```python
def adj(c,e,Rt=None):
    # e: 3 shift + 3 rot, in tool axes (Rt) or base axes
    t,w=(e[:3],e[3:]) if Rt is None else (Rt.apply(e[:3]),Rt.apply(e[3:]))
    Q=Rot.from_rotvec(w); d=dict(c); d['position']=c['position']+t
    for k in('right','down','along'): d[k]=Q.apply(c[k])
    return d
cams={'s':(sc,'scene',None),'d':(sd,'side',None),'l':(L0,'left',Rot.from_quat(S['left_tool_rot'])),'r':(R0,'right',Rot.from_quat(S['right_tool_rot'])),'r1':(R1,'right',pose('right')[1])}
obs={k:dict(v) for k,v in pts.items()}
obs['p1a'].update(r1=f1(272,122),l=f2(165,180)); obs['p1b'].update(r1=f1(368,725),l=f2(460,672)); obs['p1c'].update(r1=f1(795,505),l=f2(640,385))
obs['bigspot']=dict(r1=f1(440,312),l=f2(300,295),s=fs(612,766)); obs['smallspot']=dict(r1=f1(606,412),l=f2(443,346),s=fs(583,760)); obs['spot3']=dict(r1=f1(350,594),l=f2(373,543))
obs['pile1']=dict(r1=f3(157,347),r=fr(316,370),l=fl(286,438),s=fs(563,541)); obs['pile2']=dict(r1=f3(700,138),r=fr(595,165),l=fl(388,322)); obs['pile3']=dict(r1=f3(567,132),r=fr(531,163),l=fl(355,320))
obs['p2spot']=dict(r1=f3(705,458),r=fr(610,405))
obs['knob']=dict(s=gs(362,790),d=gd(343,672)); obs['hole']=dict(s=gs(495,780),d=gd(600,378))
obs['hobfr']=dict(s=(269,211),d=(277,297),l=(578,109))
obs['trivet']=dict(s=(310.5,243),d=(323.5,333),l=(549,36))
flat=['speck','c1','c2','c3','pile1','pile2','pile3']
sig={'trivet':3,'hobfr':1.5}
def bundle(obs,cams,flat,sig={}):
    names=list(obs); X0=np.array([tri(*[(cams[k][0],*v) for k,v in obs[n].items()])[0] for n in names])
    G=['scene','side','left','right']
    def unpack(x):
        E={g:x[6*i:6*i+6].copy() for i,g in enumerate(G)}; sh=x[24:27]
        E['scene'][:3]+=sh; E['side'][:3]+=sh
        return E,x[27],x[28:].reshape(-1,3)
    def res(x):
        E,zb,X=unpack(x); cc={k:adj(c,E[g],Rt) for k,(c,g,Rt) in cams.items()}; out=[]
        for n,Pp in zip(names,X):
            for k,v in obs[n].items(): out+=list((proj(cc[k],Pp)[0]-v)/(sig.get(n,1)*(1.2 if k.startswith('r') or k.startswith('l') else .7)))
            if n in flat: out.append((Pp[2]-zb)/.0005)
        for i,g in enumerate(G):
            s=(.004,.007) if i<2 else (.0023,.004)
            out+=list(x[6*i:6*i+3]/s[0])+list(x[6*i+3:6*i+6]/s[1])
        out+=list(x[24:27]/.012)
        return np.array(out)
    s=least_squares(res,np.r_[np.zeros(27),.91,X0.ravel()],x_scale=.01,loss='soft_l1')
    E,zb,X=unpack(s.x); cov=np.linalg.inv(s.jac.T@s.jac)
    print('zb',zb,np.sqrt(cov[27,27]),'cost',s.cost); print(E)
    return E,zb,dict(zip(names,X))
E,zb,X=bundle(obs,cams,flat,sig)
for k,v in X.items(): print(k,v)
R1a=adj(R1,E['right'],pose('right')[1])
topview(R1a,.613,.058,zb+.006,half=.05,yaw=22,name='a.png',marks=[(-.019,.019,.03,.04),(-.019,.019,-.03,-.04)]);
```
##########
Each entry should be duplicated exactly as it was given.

```python
def adj(c,e,Rt=None):
    # e: 3 shift + 3 rot, in tool axes (Rt) or base axes
    t,w=(e[:3],e[3:]) if Rt is None else (Rt.apply(e[:3]),Rt.apply(e[3:]))
    Q=Rot.from_rotvec(w); d=dict(c); d['position']=c['position']+t
    for k in('right','down','along'): d[k]=Q.apply(c[k])
    return d
cams={'s':(sc,'scene',None),'d':(sd,'side',None),'l':(L0,'left',Rot.from_quat(S['left_tool_rot'])),'r':(R0,'right',Rot.from_quat(S['right_tool_rot'])),'r1':(R1,'right',pose('right')[1])}
obs={k:dict(v) for k,v in pts.items()}
obs['p1a'].update(r1=f1(272,122),l=f2(165,180)); obs['p1b'].update(r1=f1(368,725),l=f2(460,672)); obs['p1c'].update(r1=f1(795,505),l=f2(640,385))
obs['bigspot']=dict(r1=f1(440,312),l=f2(300,295),s=fs(612,766)); obs['smallspot']=dict(r1=f1(606,412),l=f2(443,346),s=fs(583,760)); obs['spot3']=dict(r1=f1(350,594),l=f2(373,543))
obs['pile1']=dict(r1=f3(157,347),r=fr(316,370),l=fl(286,438),s=fs(563,541)); obs['pile2']=dict(r1=f3(700,138),r=fr(595,165),l=fl(388,322)); obs['pile3']=dict(r1=f3(567,132),r=fr(531,163),l=fl(355,320))
obs['p2spot']=dict(r1=f3(705,458),r=fr(610,405))
obs['knob']=dict(s=gs(362,790),d=gd(343,672)); obs['hole']=dict(s=gs(495,780),d=gd(600,378))
obs['hobfr']=dict(s=(269,211),d=(277,297),l=(578,109))
obs['trivet']=dict(s=(310.5,243),d=(323.5,333),l=(549,36))
flat=['speck','c1','c2','c3','pile1','pile2','pile3']
sig={'trivet':3,'hobfr':1.5}
def bundle(obs,cams,flat,sig={}):
    names=list(obs); X0=np.array([tri(*[(cams[k][0],*v) for k,v in obs[n].items()])[0] for n in names])
    G=['scene','side','left','right']
    def unpack(x):
        E={g:x[6*i:6*i+6].copy() for i,g in enumerate(G)}; sh=x[24:27]
        E['scene'][:3]+=sh; E['side'][:3]+=sh
        return E,x[27],x[28:].reshape(-1,3)
    def res(x):
        E,zb,X=unpack(x); cc={k:adj(c,E[g],Rt) for k,(c,g,Rt) in cams.items()}; out=[]
        for n,Pp in zip(names,X):
            for k,v in obs[n].items(): out+=list((proj(cc[k],Pp)[0]-v)/(sig.get(n,1)*(1.2 if k.startswith('r') or k.startswith('l') else .7)))
            if n in flat: out.append((Pp[2]-zb)/.0005)
        for i,g in enumerate(G):
            s=(.004,.007) if i<2 else (.0023,.004)
            out+=list(x[6*i:6*i+3]/s[0])+list(x[6*i+3:6*i+6]/s[1])
        out+=list(x[24:27]/.012)
        return np.array(out)
    s=least_squares(res,np.r_[np.zeros(27),.91,X0.ravel()],x_scale=.01,loss='soft_l1')
    E,zb,X=unpack(s.x); cov=np.linalg.inv(s.jac.T@s.jac)
    print('zb',zb,np.sqrt(cov[27,27]),'cost',s.cost); print(E)
    return E,zb,dict(zip(names,X))
E,zb,X=bundle(obs,cams,flat,sig)
for k,v in X.items(): print(k,v)
R1a=adj(R1,E['right'],pose('right')[1])
topview(R1a,.613,.058,zb+.006,half=.05,yaw=22,name='a.png',marks=[(-.019,.019,.03,.04),(-.019,.019,-.03,-.04)]);
```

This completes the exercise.